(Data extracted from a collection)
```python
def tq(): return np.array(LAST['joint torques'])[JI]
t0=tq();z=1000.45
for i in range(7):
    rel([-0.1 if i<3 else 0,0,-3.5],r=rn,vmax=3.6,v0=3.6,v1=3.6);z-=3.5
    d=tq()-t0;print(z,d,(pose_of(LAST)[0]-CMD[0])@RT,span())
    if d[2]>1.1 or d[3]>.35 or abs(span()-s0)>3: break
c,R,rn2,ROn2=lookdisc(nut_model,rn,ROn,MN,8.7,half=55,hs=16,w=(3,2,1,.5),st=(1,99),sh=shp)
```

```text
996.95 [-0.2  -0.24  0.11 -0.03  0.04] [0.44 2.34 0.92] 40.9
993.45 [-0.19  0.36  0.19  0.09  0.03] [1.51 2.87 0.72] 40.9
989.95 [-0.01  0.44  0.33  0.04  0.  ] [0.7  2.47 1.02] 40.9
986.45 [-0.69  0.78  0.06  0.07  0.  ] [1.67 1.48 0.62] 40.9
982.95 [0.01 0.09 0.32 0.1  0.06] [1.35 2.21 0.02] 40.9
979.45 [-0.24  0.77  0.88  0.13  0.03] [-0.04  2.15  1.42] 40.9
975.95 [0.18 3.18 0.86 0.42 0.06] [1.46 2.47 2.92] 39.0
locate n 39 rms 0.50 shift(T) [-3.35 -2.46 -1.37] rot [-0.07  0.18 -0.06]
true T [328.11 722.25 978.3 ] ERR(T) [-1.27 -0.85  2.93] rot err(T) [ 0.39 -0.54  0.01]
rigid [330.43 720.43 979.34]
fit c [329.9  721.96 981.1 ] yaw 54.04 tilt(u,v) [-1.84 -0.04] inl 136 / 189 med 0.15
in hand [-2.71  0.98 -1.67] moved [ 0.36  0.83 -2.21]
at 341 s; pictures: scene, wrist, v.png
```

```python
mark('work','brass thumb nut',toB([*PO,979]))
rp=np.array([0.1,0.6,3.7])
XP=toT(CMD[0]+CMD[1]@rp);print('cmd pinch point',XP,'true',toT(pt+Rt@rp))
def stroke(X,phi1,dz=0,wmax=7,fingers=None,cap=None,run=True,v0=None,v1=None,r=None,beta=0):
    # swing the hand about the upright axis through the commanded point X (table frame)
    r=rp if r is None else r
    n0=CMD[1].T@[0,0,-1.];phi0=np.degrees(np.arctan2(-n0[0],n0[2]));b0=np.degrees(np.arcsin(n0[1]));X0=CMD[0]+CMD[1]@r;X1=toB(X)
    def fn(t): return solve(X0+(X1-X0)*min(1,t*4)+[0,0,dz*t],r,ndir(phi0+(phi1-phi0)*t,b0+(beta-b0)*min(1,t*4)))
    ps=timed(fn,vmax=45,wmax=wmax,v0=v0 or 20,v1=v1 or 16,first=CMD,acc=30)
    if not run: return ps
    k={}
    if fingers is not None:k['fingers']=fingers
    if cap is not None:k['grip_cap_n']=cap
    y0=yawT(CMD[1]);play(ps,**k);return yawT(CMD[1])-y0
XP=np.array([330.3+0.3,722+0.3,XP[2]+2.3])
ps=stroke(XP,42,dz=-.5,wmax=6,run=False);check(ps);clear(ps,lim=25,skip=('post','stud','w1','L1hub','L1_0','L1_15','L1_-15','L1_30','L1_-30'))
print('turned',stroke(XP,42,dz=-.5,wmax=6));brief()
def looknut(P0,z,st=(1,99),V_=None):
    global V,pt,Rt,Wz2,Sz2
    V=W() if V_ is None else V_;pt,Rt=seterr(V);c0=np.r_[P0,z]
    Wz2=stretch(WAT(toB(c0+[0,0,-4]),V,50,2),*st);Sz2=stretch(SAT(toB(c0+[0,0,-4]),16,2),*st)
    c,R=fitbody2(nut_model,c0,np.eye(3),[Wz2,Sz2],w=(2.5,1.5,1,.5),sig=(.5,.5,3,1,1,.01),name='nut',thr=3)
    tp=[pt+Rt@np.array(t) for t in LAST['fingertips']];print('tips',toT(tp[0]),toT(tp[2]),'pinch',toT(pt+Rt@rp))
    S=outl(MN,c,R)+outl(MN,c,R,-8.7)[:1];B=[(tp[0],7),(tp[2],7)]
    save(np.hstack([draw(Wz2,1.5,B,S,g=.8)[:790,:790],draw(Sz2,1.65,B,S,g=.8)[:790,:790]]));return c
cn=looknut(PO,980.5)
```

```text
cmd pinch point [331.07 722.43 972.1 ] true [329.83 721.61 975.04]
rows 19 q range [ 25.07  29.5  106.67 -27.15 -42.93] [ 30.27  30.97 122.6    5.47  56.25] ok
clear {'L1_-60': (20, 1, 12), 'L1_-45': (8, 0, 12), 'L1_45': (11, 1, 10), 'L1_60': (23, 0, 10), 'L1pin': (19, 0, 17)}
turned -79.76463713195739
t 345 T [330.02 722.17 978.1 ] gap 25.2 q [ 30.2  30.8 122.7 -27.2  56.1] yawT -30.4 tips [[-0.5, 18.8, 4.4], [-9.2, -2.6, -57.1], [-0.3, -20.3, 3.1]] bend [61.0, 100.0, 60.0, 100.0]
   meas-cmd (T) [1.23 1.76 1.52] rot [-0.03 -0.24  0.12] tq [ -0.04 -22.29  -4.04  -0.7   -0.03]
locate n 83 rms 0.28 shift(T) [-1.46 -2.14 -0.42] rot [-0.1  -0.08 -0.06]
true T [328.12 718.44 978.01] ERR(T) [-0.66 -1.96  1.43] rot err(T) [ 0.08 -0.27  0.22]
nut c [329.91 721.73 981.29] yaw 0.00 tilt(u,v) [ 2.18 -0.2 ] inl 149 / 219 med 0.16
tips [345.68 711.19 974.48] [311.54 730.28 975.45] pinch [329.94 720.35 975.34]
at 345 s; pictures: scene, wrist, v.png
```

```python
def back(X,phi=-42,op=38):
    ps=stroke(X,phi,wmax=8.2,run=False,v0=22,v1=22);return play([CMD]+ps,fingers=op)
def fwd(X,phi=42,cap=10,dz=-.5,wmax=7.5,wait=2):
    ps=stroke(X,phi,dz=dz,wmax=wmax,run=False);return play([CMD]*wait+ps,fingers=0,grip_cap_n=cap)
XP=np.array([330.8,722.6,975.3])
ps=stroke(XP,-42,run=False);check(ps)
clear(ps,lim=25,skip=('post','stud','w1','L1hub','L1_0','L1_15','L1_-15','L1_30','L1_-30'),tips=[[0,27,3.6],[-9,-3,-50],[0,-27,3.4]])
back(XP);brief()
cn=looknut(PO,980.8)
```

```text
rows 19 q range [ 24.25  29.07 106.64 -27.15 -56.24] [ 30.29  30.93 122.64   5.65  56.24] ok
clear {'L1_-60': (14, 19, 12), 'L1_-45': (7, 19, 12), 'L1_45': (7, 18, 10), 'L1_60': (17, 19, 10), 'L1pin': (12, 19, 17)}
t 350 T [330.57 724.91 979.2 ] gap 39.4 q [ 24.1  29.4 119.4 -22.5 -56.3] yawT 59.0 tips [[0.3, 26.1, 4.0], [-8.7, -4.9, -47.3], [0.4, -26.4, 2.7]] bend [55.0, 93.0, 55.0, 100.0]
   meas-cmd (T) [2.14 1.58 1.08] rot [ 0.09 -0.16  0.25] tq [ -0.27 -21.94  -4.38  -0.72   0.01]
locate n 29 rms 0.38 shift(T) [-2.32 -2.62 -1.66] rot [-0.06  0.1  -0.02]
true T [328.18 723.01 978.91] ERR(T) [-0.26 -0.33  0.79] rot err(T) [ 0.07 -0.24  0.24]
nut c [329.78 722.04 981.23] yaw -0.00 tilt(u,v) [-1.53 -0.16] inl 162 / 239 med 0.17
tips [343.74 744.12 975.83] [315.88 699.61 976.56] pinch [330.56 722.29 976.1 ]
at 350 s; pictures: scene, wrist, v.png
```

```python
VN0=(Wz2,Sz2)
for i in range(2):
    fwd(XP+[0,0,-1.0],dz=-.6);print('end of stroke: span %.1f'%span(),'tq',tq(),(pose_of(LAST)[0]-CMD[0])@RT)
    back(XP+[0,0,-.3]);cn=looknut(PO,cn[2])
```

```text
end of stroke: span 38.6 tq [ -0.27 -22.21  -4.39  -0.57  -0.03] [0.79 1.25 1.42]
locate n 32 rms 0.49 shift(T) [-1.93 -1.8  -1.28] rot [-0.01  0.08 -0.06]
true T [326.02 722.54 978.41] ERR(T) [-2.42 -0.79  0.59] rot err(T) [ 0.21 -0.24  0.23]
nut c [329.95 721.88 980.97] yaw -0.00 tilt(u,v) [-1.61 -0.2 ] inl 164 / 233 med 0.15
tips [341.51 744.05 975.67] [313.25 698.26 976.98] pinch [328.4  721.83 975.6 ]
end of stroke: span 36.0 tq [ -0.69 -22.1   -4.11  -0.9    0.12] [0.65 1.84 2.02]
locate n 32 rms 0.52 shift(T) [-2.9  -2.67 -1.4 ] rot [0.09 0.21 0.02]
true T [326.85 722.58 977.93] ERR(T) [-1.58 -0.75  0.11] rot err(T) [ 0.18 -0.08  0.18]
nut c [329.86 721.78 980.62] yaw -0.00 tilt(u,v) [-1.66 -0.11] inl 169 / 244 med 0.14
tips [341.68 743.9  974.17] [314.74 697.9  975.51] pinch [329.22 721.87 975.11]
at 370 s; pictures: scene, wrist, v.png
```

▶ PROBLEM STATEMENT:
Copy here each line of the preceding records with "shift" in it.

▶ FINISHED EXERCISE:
locate n 39 rms 0.50 shift(T) [-3.35 -2.46 -1.37] rot [-0.07  0.18 -0.06]
locate n 83 rms 0.28 shift(T) [-1.46 -2.14 -0.42] rot [-0.1  -0.08 -0.06]
locate n 29 rms 0.38 shift(T) [-2.32 -2.62 -1.66] rot [-0.06  0.1  -0.02]
locate n 32 rms 0.49 shift(T) [-1.93 -1.8  -1.28] rot [-0.01  0.08 -0.06]
locate n 32 rms 0.52 shift(T) [-2.9  -2.67 -1.4 ] rot [0.09 0.21 0.02]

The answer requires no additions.